Validating joint likelihood-based inference. a) We (i) reconstructed reconciled gene trees that maximise the joint likelihood using homologous gene families from 36 cyanobacterial genomes together with the species tree show in Figure A.4; (ii) simulated sequences using the reconstructed “real” trees and a COMPLEX model of sequence evolution; (iii) sampled gene tree topologies using both a SIMPLE model and the COMPLEX model; (iv) attempted to reconstruct the “real” trees from the simulated sequences using only the sequence alone, and using the joint likelihood together with the species tree for samples from both the SIMPLE and the COMPLEX models. b) The Robinson-Foulds distance to the real trees demonstrates that trees reconstructed from simulated sequences using the joint likelihood are more accurate than those reconstructed based on the sequence alone regardless of the model of sequence evolution used. c) In the top panel, we compare the distribution of the number of genes in ancestral genomes based on reconciliations of gene trees reconstructed from 342 universal single-copy cyanobacterial gene families. The mean number of copies for joint (diamonds, blue online) and sequence trees (squares, red online) is plotted together with the standard deviation (dark and light gray lines, blue and red online). The time order of the speciations corresponds to Figure 3 of Szöllősi et al. (2012). In the lower panel, we compare the number of Duplication, Transfer, and Loss events needed to reconcile joint and sequence trees. For details of the inferences presented see Appendix 1.

Figure 3

Statistical support for 1099 gene trees from 36 cyanobacteria. We calculated the statistical support of bipartitions as their frequency in MCMC samples based on both the joint likelihood and sequence alone. a) Shows the distribution of sequence-only support for bipartitions present in the joint majority consensus trees. b) Presents the distribution of the difference between sequence-only and joint support for all bipartitions.

Figure A.1.

Results of joint likelihood-based reconstruction for simulated and real data. a) The distribution of normalized Robinson-Foulds distance to the real tree used to simulate sequences, defined as the distance divided by its maximum possible value in each gene tree, for all simulated gene families. Joint inference-based on the COMPLEX model was only performed for single-copy universal families (cf. Fig. 2b). b) Comparison of the distribution of DTL events for all simulated gene families. Some points fall outside the range of the ordinate. c) The fraction of bipartitions in majority consensus trees with statistical support over a given threshold for all simulated gene families. d) Robinson-Foulds distance to the species tree for 342 single-copy universal gene families from 36 cyanobacterial genomes. e) DTL events for 1099 gene families from 36 cyanobacterial genomes. Some points fall outside the range of the ordinate. f) The fraction of bipartitions in majority consensus trees with statistical support over a given threshold for 1099 gene families from 36 cyanobacterial genomes.

Figure A.2.

Statistical support for simulated gene families.

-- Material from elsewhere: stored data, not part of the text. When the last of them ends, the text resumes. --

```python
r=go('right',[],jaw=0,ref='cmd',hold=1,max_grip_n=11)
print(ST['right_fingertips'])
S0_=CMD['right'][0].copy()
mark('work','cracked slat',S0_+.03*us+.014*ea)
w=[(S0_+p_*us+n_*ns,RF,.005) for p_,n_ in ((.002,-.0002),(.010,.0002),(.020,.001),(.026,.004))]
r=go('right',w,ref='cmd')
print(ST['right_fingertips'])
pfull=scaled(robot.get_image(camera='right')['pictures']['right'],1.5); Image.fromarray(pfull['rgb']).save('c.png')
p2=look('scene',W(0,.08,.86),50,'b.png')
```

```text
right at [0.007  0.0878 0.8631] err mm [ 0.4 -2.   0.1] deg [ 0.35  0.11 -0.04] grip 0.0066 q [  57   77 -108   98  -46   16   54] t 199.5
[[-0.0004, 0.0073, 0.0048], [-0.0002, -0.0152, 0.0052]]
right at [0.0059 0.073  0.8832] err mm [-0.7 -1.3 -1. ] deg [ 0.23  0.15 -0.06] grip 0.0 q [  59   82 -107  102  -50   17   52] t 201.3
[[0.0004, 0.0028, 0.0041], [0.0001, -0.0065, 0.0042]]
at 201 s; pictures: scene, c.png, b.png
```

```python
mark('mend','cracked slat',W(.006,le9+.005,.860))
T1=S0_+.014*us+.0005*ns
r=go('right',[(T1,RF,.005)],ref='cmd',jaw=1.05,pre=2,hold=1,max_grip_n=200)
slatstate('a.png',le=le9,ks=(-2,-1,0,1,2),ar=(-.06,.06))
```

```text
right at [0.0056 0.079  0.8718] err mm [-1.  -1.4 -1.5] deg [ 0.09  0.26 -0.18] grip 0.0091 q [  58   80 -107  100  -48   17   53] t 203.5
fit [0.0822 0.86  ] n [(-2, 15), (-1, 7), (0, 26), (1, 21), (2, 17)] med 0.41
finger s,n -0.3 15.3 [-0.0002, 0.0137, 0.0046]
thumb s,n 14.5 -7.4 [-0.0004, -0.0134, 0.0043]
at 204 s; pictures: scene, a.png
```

We calculated the statistical support of bipartitions as their frequency in MCMC samples based on both the joint likelihood and sequence alone. a) Shows the distribution of sequence-only support for bipartitions present in the joint majority consensus trees. b) Presents the distribution of the difference between sequence-only and joint support for all bipartitions.

Figure A.3.

Reconstruction accuracy for different sample sizes. To examine the accuracy of reconstructions for simulated data, we used ALEml to recover the ML reconciled trees for 342 universal single-copy families from simulated sequences. In both the top and bottom panel, the first set values in white corresponds to real trees. The second and third set of values were obtained from sequence-only samples for respectively the COMPLEX and SIMPLE models of sequence evolution. The seven remaining set of values correspond to ALEml estimates of the ML reconciled trees for samples of 10, 30, 100, 300, 1000, 3000, 10 000 gene tree chosen randomly and without replacement.

Figure A.4.

Chronologically ordered species tree used in gene tree inference. ML chronologically ordered species phylogeny based on 36 genomes with 8 332 homologous gene families from (Szöllősi et al. 2012).